Ciudad de México.-
Muchos no lo saben, pero para ser escritor se requiere una enorme valentía. Ya no digamos para el acto mismo de escribir. Todo cuanto el lector haya leído o escuchado respecto a enfrentar la página en blanco, dista de ser una exageración. Recomiendo mucho leer El libro vacío de Josefina Vicens cuyo tema es exactamente ése. Pero si este acto, en sí mismo, ya exige determinación, cualquiera supondría que sería imposible ejecutarlo en otro lugar que no sea una habitación cómoda, tranquila, sin ruido (aunque algunos preferimos acompañarnos con música); que no es posible hacerlo en cualquier lugar. Pues no. La historia de la literatura está llena de autores que crearon su obra en lugares y circunstancias adversos a ese ideal. Uno de esos sitios es la cárcel. Ya el simple hecho de conseguir papel y lápiz resulta complicado, pero no suficiente para contener ni inhibir a gente como Cervantes, Dostoyevski, Wilde, Celine, el marqués de Sade y, por citar a una mujer, la genial Albertine Sarrazin, que fue puesta tras las rejas tras una exitosa racha como asaltante de tiendas, y que se hizo escritora en el encierro. Con todo, nunca deja de fascinarnos que un medio tan adverso haya generado verdaderas obras maestras.

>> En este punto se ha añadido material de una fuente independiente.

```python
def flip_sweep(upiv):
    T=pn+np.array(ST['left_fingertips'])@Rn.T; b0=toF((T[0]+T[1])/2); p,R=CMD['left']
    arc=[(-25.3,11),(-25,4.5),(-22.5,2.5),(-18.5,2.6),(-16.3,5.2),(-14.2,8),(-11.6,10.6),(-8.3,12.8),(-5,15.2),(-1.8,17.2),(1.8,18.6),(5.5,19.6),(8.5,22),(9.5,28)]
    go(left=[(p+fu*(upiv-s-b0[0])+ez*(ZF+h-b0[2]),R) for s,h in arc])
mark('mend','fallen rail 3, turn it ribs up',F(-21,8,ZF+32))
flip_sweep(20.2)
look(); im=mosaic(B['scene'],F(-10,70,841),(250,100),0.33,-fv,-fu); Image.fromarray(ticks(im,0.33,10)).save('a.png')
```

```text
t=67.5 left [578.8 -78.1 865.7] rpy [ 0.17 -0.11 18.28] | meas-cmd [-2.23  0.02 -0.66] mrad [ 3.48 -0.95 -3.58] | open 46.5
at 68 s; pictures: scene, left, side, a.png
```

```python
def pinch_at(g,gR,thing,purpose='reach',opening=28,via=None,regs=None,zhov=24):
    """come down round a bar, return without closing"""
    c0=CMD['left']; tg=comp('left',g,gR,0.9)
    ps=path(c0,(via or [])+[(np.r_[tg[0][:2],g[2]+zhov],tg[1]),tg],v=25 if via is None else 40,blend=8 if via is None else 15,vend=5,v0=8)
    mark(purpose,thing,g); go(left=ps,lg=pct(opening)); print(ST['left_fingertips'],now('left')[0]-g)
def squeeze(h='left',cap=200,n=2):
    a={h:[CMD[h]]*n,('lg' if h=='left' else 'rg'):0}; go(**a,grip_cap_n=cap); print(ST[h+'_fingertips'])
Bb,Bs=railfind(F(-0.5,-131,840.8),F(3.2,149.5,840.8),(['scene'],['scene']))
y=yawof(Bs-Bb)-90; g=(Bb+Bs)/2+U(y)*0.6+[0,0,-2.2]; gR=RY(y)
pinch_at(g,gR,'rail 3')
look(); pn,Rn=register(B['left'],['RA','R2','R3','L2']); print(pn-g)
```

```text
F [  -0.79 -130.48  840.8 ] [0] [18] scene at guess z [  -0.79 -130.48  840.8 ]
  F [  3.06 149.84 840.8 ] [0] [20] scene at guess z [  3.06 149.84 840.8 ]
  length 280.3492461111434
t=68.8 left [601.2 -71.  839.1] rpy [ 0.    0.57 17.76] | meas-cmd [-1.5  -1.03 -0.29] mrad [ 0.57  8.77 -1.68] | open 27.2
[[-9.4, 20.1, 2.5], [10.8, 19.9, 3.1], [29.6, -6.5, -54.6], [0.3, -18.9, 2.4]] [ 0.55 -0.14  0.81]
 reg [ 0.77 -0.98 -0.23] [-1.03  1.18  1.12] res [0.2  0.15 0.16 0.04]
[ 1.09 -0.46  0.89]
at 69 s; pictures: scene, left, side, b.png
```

Cuando leí por primera vez a Sylvia Arvizu (Hermosillo, 1978), a través de mi querido amigo Carlos Sánchez que nunca ha dejado de impartir talleres de lectura y escritura en las cárceles estatales y que, en este caso particular, fungió incluso como editor, al publicar el primer libro de esta autora, Breve azul (La cábula, 2008), casi enloquezco. No tenía mucha idea de cómo ni por qué Sylvia se encontraba privada de su libertad. Mentiría si afirmo que no me moría de ganas de conocer su historia, pero creo que lo mismo hubiera dado que fuera una mujer común y corriente. Advertí en su prosa una poderosa voluntad de narrar y de expresarse de la manera más cáustica posible. Había en ella un fuego que controlaba con pericia de faquir para no terminar devorada por él, cosa que me inquietó sobremanera. Esa contención, en sus siguientes libros, se advierte menos lacerante; surgen, incluso, las primeras chispas de humor, aunque el dolor continuara palpitando en las venas de la mano que, literal, sacudía la pluma. La autocompasión brilla por su ausencia, como también (¡y qué bueno!) el fustigamiento. Los lectores de Sylvia hemos terminado por sentirnos cómodos con su necesidad de retener información, de guardarse sentimientos demasiado personales que, cuando brotan, parecieran pertenecerle a alguien más… de brindarnos múltiples versiones de un mismo lugar que solo una escritora de vocación poseería la sensibilidad para matizar y reciclar. Lugar que puede ser infierno para trastocarse, como por arte de un acto de tramoyismo, en nido fraterno y tibio donde las mujeres juegan y se dan la mano.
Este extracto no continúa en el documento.